Pasó por grandes dudas existenciales. El día que decidió matarse, el lapicero pensó eso sería el mensaje más poderoso que podía darle a su dueño, al sistema y al mundo. Era una injusticia saber cómo lo usaban. Además, considero el suicidio la protesta más elegante y dramática que podría mostrar a sus adversarios. Pensó en diversas formas de hacerlo:
Primero, se le ocurrió sorber varios tipos de temperas y acuarelas viejas que con algo de su propia tinta les reviviría el color. De esta manera quería crear un cultivo dentro de su propio tubo tan tóxico y venenoso que se los escupiría en la cara antes de morir con la esperanza de que sus rivales cambien de color o se les derrita el barrilete cristalino de sus cuerpos. Alguien tenía que darle una lección a esos engreídos. Luego, pensó que podría morirse antes de dar dos pasos y su venganza no podría consumarse.
Otro día, se le ocurrió en aspirar tanto aire como podía y retenerlo tanto tiempo que su violento estallido tenga como consecuencia que su propia cabeza, para ser precisos su punta de carburo de tungsteno, se despegara de su delgado cuerpo conformado por un delgadísimo y fino tubo de polipropileno. De esta manera, su cabeza terminaría estrellada contra el portalapiceros como un corcho de champagne y algo de su preciada tinta los mancharía creando un arco salpicado de color rojo que tendrían en sus cuerpos hasta el fin de sus días, mientras que su tubo y barrilete quedarían derramándose sobre un papel bond en señal de sacrificio. El escenario sangriento o “tintiento” estaría listo.

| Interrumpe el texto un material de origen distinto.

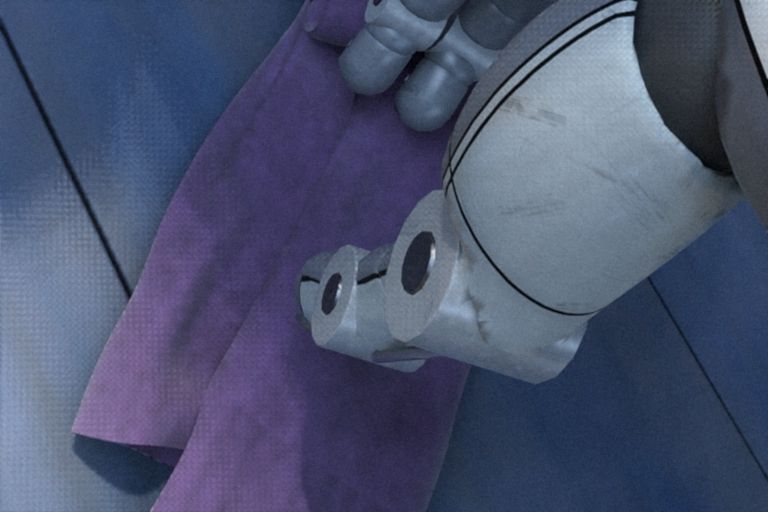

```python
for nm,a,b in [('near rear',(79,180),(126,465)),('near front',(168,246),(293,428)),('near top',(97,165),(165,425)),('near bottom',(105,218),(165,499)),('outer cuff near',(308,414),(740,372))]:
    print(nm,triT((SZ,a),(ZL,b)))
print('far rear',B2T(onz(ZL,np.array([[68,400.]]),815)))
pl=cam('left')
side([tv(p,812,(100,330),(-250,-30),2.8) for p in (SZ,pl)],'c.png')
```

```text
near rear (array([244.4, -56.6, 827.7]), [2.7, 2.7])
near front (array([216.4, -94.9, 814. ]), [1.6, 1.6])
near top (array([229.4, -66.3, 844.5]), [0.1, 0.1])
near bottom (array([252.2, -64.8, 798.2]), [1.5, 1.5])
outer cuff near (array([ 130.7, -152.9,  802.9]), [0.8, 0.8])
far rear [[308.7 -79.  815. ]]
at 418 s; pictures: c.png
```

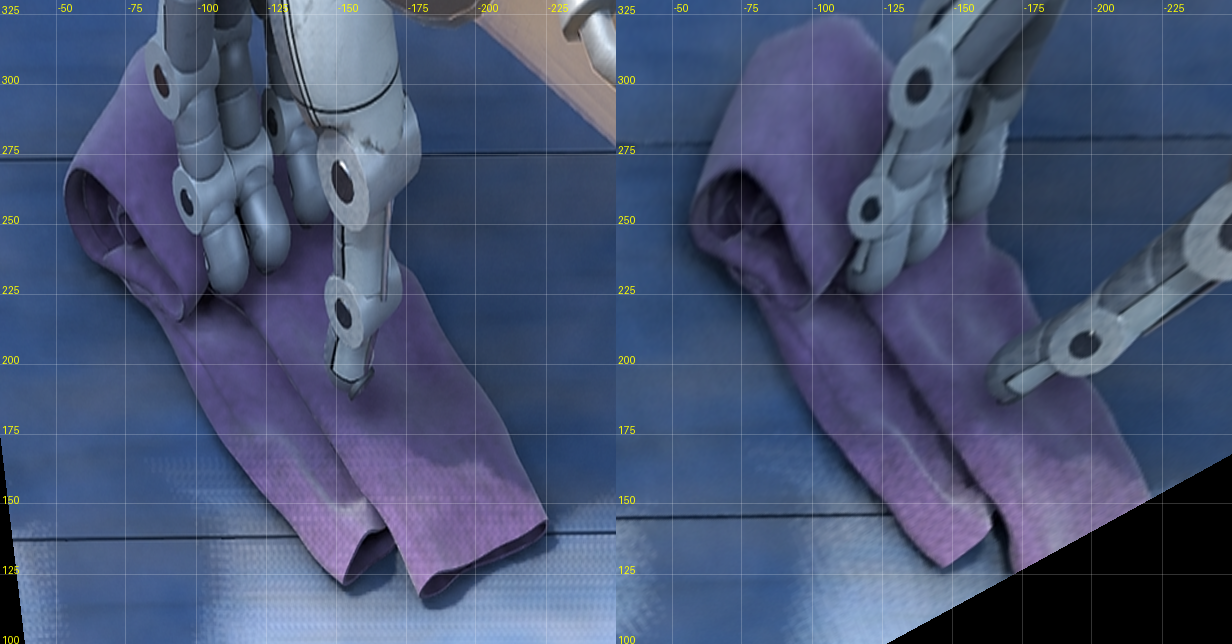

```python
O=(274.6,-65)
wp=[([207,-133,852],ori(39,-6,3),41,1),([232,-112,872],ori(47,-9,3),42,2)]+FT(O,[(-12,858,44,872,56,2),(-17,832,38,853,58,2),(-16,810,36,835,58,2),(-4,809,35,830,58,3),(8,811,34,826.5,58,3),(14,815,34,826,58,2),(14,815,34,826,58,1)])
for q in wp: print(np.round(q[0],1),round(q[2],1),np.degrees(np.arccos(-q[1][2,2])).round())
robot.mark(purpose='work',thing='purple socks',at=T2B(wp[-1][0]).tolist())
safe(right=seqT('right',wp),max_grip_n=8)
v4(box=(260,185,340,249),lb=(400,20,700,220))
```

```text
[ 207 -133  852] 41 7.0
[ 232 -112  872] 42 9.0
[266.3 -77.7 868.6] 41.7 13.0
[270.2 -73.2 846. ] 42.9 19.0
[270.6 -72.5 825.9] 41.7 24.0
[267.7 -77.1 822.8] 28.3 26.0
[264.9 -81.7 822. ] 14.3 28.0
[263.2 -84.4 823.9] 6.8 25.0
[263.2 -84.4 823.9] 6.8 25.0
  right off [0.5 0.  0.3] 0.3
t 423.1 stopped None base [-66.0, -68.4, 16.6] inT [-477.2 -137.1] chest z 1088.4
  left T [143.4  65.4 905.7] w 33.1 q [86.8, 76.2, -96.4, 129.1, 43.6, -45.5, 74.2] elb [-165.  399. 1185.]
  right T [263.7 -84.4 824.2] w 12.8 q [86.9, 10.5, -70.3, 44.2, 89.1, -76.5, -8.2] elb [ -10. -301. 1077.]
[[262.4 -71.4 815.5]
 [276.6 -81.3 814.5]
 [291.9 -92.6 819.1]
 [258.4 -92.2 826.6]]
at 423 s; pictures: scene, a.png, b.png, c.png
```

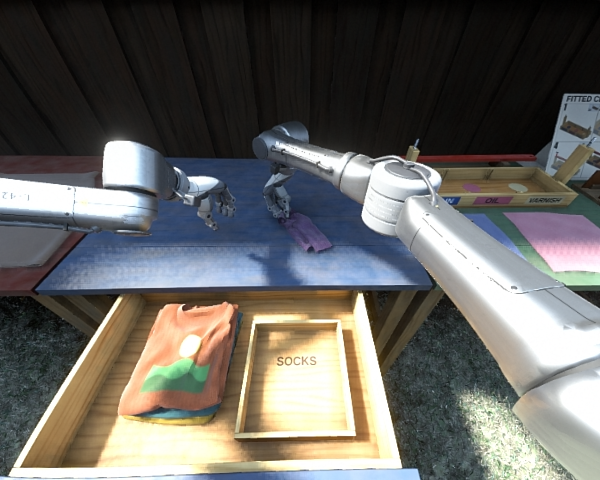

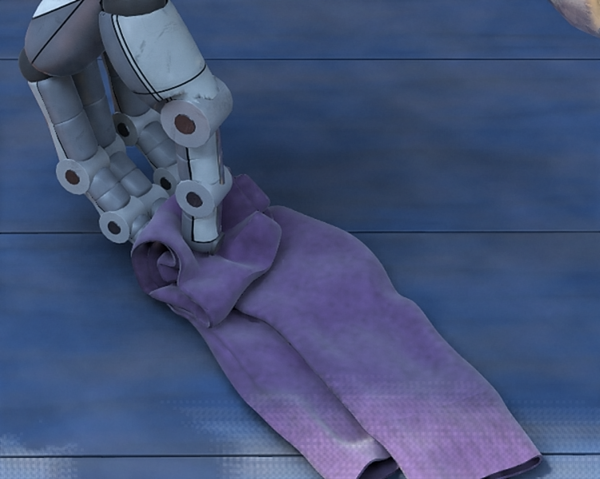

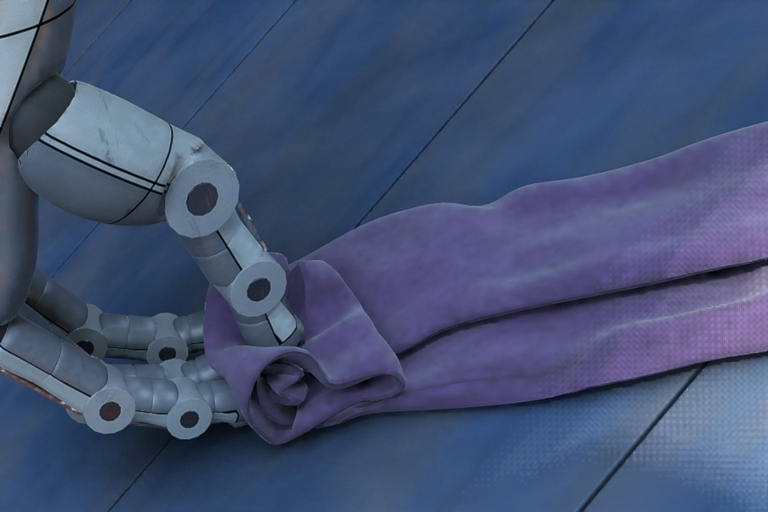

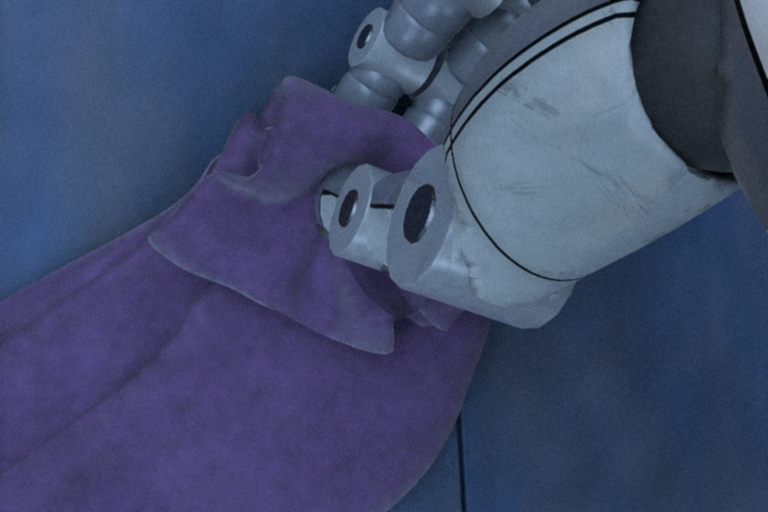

El problema fue que al hacerlo la tinta terminó saliendo por el otro lado del tubo a una velocidad que el mismo no podía creer. Felizmente, el pequeño botón rojo y redondito que le colocaron debajo evitó que la tinta se derramase, pero fue la burla de todos los útiles de oficina pues fue señalado como idiota, cobarde y cagón por ellos. Al final su plan resultó hilarante y nada simbólico o solemne.
Después de ocultarse por una semana intentó otra forma. Esta vez su decisión lo llevó a pensar de forma maquiavélica un dolor prolongado para él y sus adversarios. Eligió como ataúd de sus rivales el estómago de un perro callejero que dormía al pie de una reja oxidada de ese edificio viejo y amarillento del Cercado de Lima. Como en la ciudad nunca hubo registro de tormentas espero a que el clima sea lo más triste posible para hacerlo. Ahí estaba el lapicero decidido y sin tapa. Su anciano dueño, el profesor Daniel Mendoza, la perdió cuando el pobre fue arrojado con violencia sobre su propia punta debido a que todos los estudiantes habían sido desaprobados del curso. Regresó a su plan y pensó que el crujido del plástico astilloso haría mirar a todos hacia las fauces del animal y, en ese momento, mientras sujetaba a sus rivales para que compartan la misma suerte gritaría sus motivos. Para ejecutar su plan pensó que su naturaleza no era atractiva para ser comido con violencia y voracidad, entonces recordó que el tacho de basura le informó que tenía entre sus finas rejillas negras un enrollado de hot dog desde hacía dos días y comenzaba a oler mal. El lapicero voluntariamente se ofreció a llevárselo esa noche y convertido en una especie “pancho” andante decidió ser las veces de palito y se introdujo dentro del hot dog con una velocidad y violencia terrible. Fue difícil llegar hasta la ventana del tercer piso, pero lo logró con ayuda de la regla y dos rollos de Vinifan. Le hicieron un agujero para respirar y otros dos para ver. Llamó a sus adversarios para que le ayuden a quitársela y pensó malamente en cornearlos como un toro y arrojarlos a todos por la ventana. El cálculo de que no caería era inevitable y estaba decidido. En eso, observó que el can llegaba lentamente iluminado por un poste. Antes de que sus enemigos se dieran cuenta tomó aire y fuerza de tal manera que el enrollado de hot dog se levantó como un mástil creando un ligero desbalance en sentido contrario. Fue inevitable. Antes que lo detuvieran saltó torpemente de espaldas como un primerizo y su cuerpo iba creando círculos lentos en el aire. Terminó enredado entre los cables de luz, cable e internet clandestino. Los demás útiles salieron a mirar lo que pasó. Finalmente, el lapicero decidió anunciar su ira de la forma estrepitosa: ¡Azules, hijos de puta, yo también puedo poner veintes!, Se escuchó eso último como un eco mientras el lapicerito rojo desaparecía en la oscuridad.